(594b) The Structure-Property Relationships of Metal-Organic Frameworks for Ethylene/Ethane Separation

Oxidative coupling of methane (OCM) is a promising route to convert natural gas (CH₄) to value-added ethylene. However, the existing OCM catalysts will typically produce a large amount of by-products like ethane that is difficult to separate from ethylene due to their similar physical properties. In industry, these two gases are separated via high energy-consuming cryogenic high-pressure distillation. Therefore, there is significant motivation to develop a simple and effective separation method to afford low energy consumption and high ethylene purity. Metal organic frameworks (MOF) are promising candidates for use in this application due to their high surface areas, large pore volumes, high adsorption capacities and selectivity for specific adsorbates. DOMF and its isostructural family were synthesized to determine the structure-property relationship of metal-organic frameworks for ethylene/ethane separation due to the ability of their framework ligands to possess a myriad of functional groups. The results show that both DMOF and DMOF-TMBDC demonstrate preferential selective adsorption of ethane over ethylene.
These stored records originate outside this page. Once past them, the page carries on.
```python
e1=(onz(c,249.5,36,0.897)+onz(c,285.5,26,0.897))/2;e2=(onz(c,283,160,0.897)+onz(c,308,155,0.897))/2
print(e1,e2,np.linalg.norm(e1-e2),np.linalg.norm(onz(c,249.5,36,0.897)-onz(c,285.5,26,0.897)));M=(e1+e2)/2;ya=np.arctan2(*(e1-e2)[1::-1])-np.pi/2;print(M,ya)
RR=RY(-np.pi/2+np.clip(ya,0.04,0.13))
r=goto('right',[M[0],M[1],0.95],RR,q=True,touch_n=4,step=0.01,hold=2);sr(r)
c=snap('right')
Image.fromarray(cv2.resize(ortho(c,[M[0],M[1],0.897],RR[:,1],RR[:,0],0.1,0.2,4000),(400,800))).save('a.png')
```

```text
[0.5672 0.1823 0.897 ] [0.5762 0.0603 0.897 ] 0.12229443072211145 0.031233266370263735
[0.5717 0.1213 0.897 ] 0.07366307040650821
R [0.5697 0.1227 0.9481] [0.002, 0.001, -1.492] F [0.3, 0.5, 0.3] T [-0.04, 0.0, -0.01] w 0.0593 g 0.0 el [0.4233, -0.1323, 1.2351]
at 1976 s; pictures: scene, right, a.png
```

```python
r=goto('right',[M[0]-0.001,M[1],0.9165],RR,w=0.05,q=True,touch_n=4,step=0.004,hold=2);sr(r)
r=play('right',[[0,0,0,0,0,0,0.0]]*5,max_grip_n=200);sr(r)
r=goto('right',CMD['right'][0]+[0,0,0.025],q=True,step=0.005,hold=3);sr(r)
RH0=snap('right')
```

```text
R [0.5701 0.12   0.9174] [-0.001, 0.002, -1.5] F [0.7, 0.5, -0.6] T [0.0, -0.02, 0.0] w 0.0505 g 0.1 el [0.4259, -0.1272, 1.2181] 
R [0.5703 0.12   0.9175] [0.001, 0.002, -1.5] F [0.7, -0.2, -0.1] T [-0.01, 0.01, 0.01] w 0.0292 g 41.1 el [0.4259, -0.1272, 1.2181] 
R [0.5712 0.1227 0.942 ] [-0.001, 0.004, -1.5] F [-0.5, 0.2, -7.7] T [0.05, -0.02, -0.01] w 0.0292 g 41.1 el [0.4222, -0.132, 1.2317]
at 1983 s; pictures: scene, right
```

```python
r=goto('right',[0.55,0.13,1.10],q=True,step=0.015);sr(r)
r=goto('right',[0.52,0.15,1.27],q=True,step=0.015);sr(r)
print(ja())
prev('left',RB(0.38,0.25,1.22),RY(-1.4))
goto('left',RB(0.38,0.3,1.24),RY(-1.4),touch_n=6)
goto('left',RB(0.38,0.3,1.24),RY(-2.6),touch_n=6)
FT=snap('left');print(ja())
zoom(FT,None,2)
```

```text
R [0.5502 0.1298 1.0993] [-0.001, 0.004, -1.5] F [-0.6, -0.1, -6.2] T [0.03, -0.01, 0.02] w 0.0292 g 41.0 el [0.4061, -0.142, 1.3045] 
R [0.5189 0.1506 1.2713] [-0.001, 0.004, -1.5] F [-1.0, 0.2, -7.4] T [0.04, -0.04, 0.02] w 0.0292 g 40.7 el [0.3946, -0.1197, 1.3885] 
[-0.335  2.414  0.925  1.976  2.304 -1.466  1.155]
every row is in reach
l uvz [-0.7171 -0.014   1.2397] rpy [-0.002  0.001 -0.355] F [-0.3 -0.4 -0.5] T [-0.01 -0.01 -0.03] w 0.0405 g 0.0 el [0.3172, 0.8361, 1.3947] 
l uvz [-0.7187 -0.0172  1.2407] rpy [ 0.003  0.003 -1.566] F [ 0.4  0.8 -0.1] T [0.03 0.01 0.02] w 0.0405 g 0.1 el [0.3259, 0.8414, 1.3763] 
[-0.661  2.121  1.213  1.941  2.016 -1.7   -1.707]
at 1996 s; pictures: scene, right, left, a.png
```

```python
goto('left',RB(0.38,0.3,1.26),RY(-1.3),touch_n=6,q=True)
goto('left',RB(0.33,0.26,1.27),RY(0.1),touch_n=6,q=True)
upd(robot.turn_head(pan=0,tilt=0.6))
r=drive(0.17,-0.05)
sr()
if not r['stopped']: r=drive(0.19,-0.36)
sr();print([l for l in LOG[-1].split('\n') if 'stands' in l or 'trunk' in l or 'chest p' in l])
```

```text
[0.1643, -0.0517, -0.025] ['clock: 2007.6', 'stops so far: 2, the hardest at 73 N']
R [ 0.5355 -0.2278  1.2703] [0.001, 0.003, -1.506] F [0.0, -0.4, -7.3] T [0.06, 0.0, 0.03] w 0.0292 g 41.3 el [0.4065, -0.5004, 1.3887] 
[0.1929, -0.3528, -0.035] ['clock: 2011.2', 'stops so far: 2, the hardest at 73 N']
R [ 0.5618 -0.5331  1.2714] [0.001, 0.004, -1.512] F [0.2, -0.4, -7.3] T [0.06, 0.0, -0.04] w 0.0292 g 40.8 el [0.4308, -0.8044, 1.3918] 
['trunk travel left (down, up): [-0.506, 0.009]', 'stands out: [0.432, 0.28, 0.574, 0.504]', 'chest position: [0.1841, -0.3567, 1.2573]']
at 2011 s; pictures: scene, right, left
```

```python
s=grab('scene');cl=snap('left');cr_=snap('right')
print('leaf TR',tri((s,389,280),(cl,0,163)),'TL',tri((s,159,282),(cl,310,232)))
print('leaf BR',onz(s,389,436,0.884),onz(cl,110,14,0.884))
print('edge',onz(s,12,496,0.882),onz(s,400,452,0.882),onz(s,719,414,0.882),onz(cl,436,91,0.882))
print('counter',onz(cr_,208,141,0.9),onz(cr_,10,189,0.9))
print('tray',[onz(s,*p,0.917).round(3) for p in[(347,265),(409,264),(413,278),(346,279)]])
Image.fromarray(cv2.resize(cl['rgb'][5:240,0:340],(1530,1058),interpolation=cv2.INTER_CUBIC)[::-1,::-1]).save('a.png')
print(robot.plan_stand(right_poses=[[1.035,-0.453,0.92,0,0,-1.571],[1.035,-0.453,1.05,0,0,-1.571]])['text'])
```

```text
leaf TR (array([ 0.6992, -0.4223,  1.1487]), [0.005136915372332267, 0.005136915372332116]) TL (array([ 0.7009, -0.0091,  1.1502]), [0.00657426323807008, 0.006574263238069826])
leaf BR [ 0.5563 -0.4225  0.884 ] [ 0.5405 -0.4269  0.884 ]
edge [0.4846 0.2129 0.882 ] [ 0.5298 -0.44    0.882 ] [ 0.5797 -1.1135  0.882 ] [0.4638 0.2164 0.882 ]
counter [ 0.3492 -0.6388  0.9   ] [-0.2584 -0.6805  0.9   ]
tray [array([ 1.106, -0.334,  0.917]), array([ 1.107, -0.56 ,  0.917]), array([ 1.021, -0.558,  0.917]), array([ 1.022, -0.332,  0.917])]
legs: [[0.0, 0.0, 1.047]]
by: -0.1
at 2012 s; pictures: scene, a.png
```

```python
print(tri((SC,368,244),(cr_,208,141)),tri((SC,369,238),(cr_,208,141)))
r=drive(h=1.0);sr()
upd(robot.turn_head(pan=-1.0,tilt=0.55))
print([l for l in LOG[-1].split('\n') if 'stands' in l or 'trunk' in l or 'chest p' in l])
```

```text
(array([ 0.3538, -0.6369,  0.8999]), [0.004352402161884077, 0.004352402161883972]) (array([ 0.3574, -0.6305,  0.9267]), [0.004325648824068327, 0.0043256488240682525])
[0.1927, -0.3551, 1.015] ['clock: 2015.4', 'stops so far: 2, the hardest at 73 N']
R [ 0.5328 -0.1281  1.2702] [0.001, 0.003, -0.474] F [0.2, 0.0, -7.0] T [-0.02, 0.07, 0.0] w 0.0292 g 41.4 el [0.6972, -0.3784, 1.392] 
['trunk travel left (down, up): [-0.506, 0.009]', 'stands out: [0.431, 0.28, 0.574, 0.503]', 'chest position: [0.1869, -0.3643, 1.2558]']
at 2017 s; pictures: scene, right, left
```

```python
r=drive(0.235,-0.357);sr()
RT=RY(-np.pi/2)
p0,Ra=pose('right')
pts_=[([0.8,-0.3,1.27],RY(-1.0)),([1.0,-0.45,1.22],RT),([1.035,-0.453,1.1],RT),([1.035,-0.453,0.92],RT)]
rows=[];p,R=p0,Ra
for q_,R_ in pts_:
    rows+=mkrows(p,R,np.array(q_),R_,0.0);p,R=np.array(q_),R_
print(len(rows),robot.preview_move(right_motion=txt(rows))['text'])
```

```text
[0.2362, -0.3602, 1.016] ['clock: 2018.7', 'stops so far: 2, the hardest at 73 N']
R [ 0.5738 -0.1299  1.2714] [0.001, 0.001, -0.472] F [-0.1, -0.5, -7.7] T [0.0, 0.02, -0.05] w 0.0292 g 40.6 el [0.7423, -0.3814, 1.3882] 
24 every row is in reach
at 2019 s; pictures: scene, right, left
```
Since the pore size of DMOF-TMBDC is closer to the kinetic diameter of ethylene and ethane than DMOF, it can reach saturation faster with higher IAST predicted selectivity, indicating the methyl groups facilite the interactions between gas molecules via increasing van der Waals forces. Furthermore, DMOF-TMBDC exhibits much higher ethane uptake in the low-pressure region than DMOF, which is helpful for the ethylene production from OCM reaction where the partial pressure of ethylene and ethane is low. In addition, both heats of adsorption of ethylene and ethane are lower than 40 kJ/mol, excluding chemisorption interactions in the framework. Low heats of adsorption suggest adsorbed gas can be regenerated easily without consuming large amount of energy, which is desirable for efficient purification of ethylene.